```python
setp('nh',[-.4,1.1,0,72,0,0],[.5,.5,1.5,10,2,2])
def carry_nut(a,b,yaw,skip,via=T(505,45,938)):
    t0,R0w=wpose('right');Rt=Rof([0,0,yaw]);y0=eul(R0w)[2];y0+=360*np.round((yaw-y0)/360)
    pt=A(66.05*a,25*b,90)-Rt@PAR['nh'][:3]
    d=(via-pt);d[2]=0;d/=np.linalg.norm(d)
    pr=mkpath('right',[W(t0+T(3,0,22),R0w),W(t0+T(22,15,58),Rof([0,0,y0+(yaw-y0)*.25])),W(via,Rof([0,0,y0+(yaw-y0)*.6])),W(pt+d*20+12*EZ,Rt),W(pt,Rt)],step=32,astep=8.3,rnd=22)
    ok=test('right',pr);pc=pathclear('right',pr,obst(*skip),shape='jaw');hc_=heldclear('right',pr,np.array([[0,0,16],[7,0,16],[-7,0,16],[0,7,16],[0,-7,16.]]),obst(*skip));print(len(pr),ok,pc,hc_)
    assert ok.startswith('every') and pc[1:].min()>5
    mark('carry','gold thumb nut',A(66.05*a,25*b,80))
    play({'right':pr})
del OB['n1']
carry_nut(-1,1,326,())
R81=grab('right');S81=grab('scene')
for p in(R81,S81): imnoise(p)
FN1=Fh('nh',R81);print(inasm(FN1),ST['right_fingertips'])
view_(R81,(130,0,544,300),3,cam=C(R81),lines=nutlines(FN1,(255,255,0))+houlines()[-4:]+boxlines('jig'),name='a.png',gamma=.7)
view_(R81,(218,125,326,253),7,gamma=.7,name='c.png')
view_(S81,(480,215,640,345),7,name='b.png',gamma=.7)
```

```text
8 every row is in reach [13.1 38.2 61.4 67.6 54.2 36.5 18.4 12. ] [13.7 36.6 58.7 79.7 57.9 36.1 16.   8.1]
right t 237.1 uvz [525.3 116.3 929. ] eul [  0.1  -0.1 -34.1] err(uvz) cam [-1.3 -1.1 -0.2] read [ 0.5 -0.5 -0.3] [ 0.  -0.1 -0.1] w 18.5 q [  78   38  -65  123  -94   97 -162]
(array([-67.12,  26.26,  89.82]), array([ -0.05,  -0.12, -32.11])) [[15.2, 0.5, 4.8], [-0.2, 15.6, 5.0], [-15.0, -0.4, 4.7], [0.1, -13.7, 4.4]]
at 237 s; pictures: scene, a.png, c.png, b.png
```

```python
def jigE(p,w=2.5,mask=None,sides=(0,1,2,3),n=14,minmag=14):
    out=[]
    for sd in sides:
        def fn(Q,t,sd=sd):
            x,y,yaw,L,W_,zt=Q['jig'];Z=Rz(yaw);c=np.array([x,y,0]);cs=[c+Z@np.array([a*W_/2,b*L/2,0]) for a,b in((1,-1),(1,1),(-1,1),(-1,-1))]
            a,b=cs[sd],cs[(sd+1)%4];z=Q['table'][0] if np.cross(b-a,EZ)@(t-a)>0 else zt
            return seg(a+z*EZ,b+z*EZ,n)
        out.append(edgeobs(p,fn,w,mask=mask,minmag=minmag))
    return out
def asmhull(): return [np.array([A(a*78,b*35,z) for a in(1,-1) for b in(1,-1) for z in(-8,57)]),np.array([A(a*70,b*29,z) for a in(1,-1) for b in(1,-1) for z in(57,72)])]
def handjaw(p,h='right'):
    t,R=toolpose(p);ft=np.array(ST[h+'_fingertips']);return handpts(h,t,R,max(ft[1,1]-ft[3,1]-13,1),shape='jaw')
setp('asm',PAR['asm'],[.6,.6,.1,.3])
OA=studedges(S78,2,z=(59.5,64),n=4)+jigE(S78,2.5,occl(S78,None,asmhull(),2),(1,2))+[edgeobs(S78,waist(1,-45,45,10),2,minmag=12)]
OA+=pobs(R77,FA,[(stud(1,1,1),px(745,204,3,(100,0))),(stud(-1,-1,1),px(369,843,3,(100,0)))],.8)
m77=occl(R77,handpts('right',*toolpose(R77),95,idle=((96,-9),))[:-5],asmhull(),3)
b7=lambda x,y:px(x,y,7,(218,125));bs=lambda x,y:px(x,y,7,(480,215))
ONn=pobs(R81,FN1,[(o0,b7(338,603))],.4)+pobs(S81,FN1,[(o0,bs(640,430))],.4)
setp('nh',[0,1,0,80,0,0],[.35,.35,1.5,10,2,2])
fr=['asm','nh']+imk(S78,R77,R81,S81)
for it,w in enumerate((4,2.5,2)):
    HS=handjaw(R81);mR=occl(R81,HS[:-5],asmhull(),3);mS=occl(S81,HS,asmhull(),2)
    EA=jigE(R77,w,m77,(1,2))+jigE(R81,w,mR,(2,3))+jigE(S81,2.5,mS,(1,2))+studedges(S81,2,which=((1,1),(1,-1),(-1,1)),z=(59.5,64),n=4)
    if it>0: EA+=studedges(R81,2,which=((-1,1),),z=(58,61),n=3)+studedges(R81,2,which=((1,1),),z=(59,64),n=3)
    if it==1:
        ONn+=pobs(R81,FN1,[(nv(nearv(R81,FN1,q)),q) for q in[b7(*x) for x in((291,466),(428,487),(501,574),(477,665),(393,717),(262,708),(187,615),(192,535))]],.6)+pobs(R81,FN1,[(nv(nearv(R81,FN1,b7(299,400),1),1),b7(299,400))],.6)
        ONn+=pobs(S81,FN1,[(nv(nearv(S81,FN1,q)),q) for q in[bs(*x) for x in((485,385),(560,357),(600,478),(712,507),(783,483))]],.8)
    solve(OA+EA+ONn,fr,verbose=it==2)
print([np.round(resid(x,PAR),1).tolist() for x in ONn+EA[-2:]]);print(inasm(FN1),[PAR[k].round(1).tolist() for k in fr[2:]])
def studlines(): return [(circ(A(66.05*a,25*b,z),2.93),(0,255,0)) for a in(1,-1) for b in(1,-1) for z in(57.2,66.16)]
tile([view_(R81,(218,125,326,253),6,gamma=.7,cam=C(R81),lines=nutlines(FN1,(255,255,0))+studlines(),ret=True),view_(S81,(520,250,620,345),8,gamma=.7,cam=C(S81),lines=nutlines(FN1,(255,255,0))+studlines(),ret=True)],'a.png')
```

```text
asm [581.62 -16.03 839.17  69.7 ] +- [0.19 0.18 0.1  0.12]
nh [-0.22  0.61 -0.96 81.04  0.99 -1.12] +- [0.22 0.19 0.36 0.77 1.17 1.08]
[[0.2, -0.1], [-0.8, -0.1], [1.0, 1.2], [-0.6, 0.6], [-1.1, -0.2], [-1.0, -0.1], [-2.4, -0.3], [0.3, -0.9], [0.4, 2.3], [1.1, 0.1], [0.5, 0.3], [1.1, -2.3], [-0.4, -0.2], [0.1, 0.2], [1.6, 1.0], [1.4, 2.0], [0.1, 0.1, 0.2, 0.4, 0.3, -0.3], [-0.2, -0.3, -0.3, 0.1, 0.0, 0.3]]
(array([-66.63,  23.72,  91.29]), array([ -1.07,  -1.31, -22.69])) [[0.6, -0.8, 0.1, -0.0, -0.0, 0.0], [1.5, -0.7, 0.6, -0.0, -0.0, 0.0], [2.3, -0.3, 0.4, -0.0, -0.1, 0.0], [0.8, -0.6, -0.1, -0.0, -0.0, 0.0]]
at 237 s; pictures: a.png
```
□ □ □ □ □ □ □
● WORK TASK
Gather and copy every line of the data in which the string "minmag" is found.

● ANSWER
def jigE(p,w=2.5,mask=None,sides=(0,1,2,3),n=14,minmag=14):
        out.append(edgeobs(p,fn,w,mask=mask,minmag=minmag))
OA=studedges(S78,2,z=(59.5,64),n=4)+jigE(S78,2.5,occl(S78,None,asmhull(),2),(1,2))+[edgeobs(S78,waist(1,-45,45,10),2,minmag=12)]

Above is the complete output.